Given my current obsession with understanding everything I can about how cloud computing is beginning to look, feel and behave like a variety of other complex adaptive systems, I’ve started paying close attention to the widespread practice (outside of IT, it seems) of systems thinking.
Defined in Wikipedia as “the process of understanding how things influence one another within a whole,” systems thinking represents a modeling, analysis and design discipline that carefully explores “macro” aspects of highly interdependent systems. Systems thinking is heavily utilized in such fields as the social sciences, organizational dynamics, and industrial engineering to evaluate, model, and/or design how systems are composed and how they behave.

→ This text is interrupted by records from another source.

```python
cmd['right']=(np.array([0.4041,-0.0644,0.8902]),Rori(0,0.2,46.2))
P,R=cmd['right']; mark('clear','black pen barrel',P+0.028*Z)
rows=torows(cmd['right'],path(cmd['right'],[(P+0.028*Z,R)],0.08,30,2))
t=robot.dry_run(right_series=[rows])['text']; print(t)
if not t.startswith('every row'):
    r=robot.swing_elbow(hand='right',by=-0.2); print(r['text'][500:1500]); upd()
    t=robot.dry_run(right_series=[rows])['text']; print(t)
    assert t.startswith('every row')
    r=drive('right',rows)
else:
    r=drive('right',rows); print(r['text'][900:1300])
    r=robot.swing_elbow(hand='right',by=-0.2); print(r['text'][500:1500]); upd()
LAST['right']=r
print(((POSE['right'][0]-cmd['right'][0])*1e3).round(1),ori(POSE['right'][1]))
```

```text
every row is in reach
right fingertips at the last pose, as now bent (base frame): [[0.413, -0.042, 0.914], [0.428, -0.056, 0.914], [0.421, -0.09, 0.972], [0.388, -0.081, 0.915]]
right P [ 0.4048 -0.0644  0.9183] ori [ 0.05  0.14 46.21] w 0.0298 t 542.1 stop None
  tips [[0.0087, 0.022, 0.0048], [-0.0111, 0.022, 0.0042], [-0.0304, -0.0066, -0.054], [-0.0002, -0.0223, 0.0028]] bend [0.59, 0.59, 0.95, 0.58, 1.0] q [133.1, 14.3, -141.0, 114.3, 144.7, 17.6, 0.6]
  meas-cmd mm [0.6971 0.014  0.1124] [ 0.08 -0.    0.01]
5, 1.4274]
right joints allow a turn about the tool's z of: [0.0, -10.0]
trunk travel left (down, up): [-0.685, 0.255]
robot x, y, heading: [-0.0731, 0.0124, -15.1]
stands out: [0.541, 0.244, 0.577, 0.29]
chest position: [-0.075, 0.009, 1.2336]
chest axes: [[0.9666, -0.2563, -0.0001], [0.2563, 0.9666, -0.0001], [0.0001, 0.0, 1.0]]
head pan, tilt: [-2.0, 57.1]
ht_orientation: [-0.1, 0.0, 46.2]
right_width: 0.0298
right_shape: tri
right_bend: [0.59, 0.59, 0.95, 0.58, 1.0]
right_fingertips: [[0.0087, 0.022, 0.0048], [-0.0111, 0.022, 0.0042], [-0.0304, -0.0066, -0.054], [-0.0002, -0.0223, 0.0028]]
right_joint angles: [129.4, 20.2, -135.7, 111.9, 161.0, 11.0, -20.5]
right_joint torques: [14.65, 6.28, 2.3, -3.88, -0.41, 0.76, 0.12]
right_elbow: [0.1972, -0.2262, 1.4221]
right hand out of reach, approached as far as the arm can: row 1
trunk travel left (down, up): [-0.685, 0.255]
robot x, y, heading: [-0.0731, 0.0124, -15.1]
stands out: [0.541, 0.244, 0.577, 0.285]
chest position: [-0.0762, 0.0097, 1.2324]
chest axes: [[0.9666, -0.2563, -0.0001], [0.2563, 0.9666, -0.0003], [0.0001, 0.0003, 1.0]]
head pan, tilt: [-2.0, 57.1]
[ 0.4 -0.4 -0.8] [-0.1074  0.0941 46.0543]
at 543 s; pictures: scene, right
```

Systems thinking is difficult for those that have been educated to always apply reductionist thinking to problem solving. The idea in systems thinking is not to drill down to a root cause or a fundamental principle, but instead to continuously expand your knowledge about the system as a whole.

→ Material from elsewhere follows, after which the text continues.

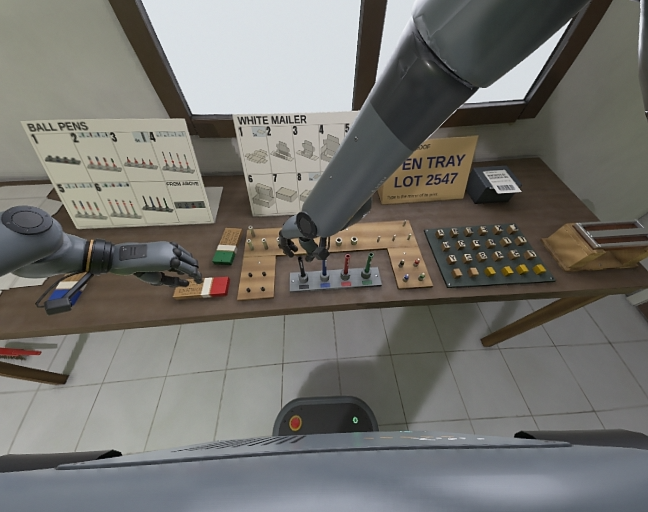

The problem of cloud boundaries
It’s one of the fascinating questions that faces anyone trying to model a system: What are the system’s boundaries? When everything is so highly interdependent (economies are linked to governments are linked to societies are linked to individual people, etc), how do you know where to start modeling, and where to stop?

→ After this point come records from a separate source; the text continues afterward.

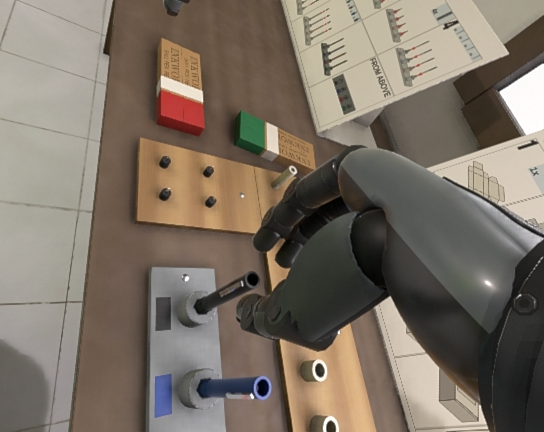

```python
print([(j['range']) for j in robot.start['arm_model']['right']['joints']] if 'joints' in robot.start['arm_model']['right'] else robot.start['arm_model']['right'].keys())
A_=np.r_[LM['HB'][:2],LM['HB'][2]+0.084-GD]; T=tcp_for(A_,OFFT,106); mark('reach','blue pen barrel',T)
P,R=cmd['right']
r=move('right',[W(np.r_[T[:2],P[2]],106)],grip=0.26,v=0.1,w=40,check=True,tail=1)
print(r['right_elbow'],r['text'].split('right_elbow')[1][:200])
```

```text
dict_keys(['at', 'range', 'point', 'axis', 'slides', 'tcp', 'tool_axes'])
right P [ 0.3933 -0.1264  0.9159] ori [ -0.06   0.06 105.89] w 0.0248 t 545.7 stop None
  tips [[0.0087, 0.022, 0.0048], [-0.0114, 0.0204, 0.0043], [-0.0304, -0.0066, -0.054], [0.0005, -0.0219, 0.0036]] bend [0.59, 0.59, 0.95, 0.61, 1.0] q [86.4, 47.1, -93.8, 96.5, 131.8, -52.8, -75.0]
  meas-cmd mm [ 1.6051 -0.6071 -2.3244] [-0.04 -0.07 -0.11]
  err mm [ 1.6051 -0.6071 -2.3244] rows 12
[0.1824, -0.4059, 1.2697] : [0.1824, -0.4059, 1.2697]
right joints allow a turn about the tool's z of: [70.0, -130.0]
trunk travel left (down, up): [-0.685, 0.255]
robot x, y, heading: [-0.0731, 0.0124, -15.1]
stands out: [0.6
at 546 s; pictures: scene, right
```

In her classic book on systems thinking, the late Donella H. Meadows articulated brilliantly the challenge that “systems thinkers” are faced when scoping the problem they need to address:
“The lesson of boundaries is hard even for systems thinkers to get. There is no single, legitimate boundary to draw around a system. We have to invent boundaries for clarity and sanity; and boundaries can produce problems when we forget that we’ve artificially created them…
…There are no separate systems. The world is a continuum. Where to draw a boundary around a system depends on the purpose of the discussion—the questions we want to ask.”
She goes on to say:
“The right boundary for thinking about a problem rarely coincides with the boundary of an academic discipline, or with a political boundary. Rivers make handy borders between countries, but the worst possible borders for managing the quantity and quality of the water. Air is worse than water in its insistence on crossing political borders. National boundaries mean nothing when it comes to ozone depletion in the stratosphere, or greenhouse gases in the atmosphere, or ocean dumping.”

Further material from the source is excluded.